Accordingly, they do not include all of the information and footnotes required
by generally accepted accounting principles for complete financial statements.
In the opinion of management, all adjustments (consisting of normal recurring
accruals) considered necessary for a fair presentation have been included.
Operating results for the three- and six-month periods ended June 30, 1996 are
not necessarily indicative of the results that may be expected for the year
ended December 31, 1996. For further information, refer to the financial
statements and footnotes thereto for the year ended December 31, 1995 included
in the Company's prospectus for its initial public offering ("IPO") dated July
3, 1996.
The Company has developed an advanced laminate for printed circuit boards for
the electronics industry but has not as yet generated significant revenues from
this operation. Accordingly, the company's activities have been accounted for as
those of a "Development Stage Enterprise". As discussed in Note 2, the Company
closed its IPO on July 9, 1996. Based upon the application of the net proceeds
of the IPO as described herein, the Company plans to increase its production
capacity and estimates achieving a positive cash flow within one year from the
closing of the IPO. Such estimate reflects important assumptions regarding a
number of factors and future events, some of which are beyond the Company's
control. There can be no assurance that management has identified and made
appropriate assumptions regarding all factors that may affect the Company's
business in the future. Beyond such 12-month period, the Company plans to obtain
additional financing for further expansion from the exercise of the warrants or
commercial financing sources.
Note 2 - Balance Sheet/Statement of Stockholders' Equity/Subsequent Events
On April 1, 1996 and June 26, 1996, the Company raised $760,000 and $240,000,
respectively in negotiated offshore investments and issued an aggregate of
208,000 shares ($5.00 per share) of common stock after giving effect to
commission shares and an agreed upon adjustment in the number of shares. Net
proceeds after cash commissions and expenses were $954,466.
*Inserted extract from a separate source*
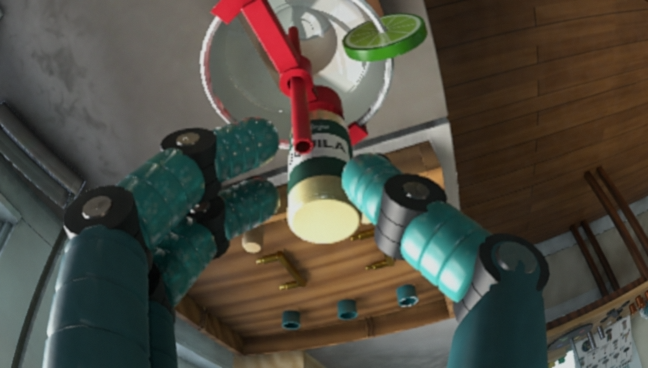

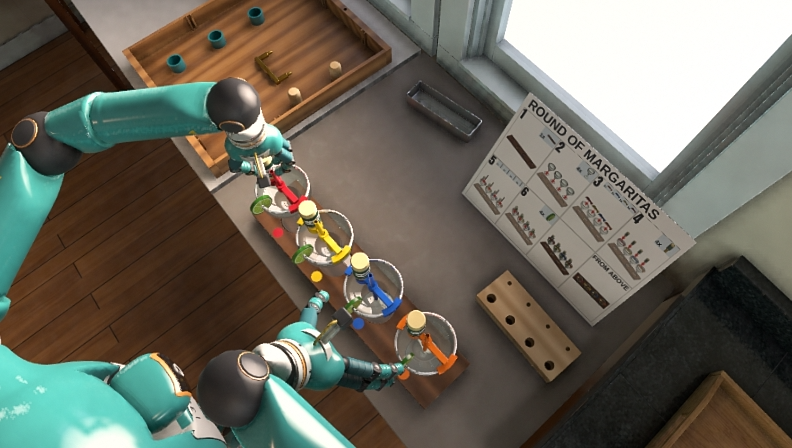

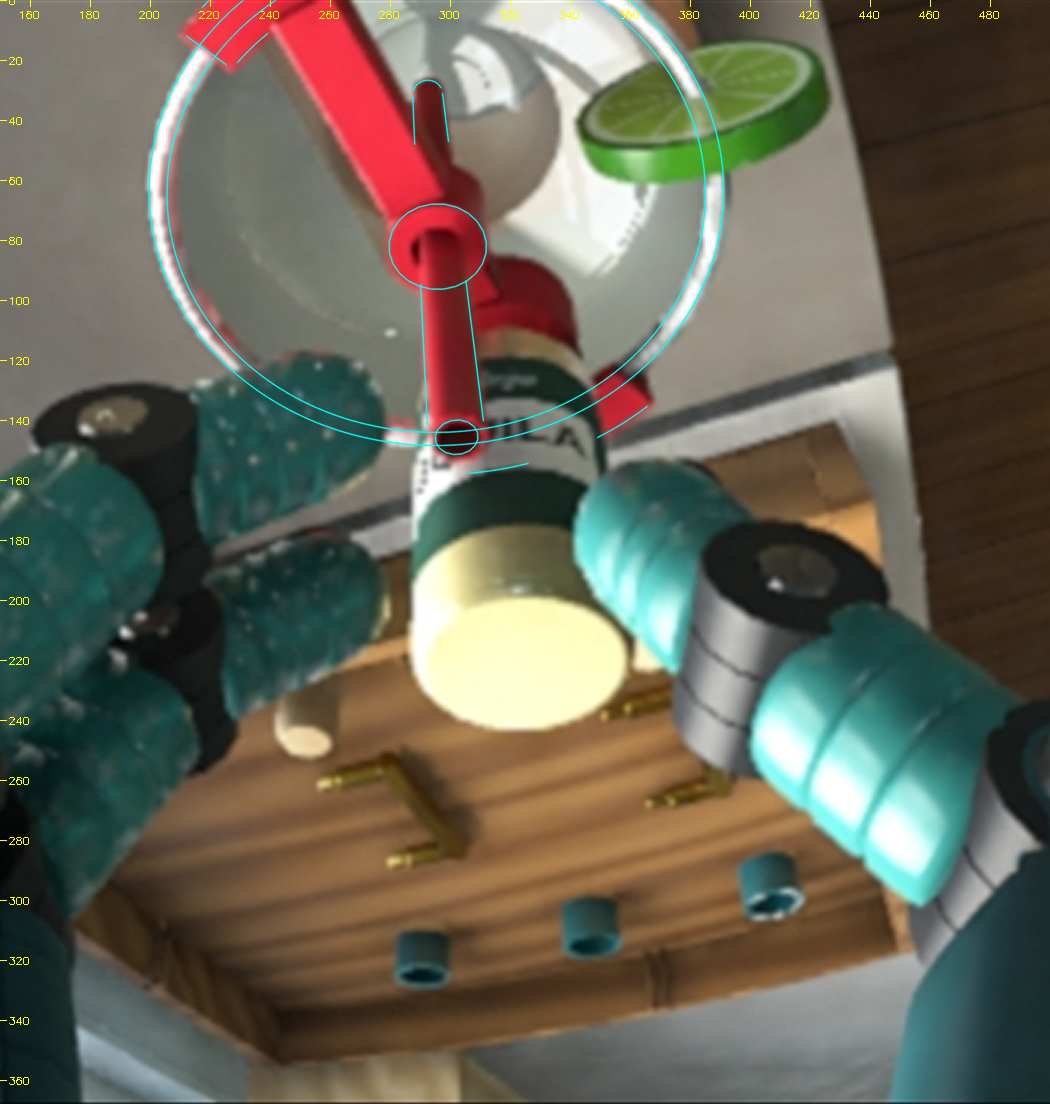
On June 26, 1996, the Company (i) increased the number of authorized shares of
common stock to 25,000,000 (ii) authorized 4,000,000 shares of undesignated
preferred stock and (iii) effected a one-for-two reverse split of the Company's
common stock. Retroactive effect has been given to the reverse split as if it
had occurred on the date of inception of the Company.
-5-
<PAGE>
On July 9, 1996, the Company completed an IPO in which the Company sold
2,415,000 units at $5.00 each, each unit consisting of one share of common stock
and one redeemable common stock warrant. The aggregate price was $12,075,000
which resulted in net proceeds of approximately $9,900,000 net of discounts,
commissions and estimated expenses. Each warrant entitles the holder to purchase
one share of common stock at $6.25 per share through July 3, 2001. At any time
after July 9, 1997, the warrants may be redeemed by the Company at $.01 per
warrant if the closing bid quotation of the common stock has been at least 150%
of the then exercise price of the warrants on each of 20 consecutive trading
days ending on a day not more than three days prior to the date of the notice of
redemption.
As a result of the closing of the IPO, the Company offset the full amount of its
deferred public offering expenses against additional paid-in capital.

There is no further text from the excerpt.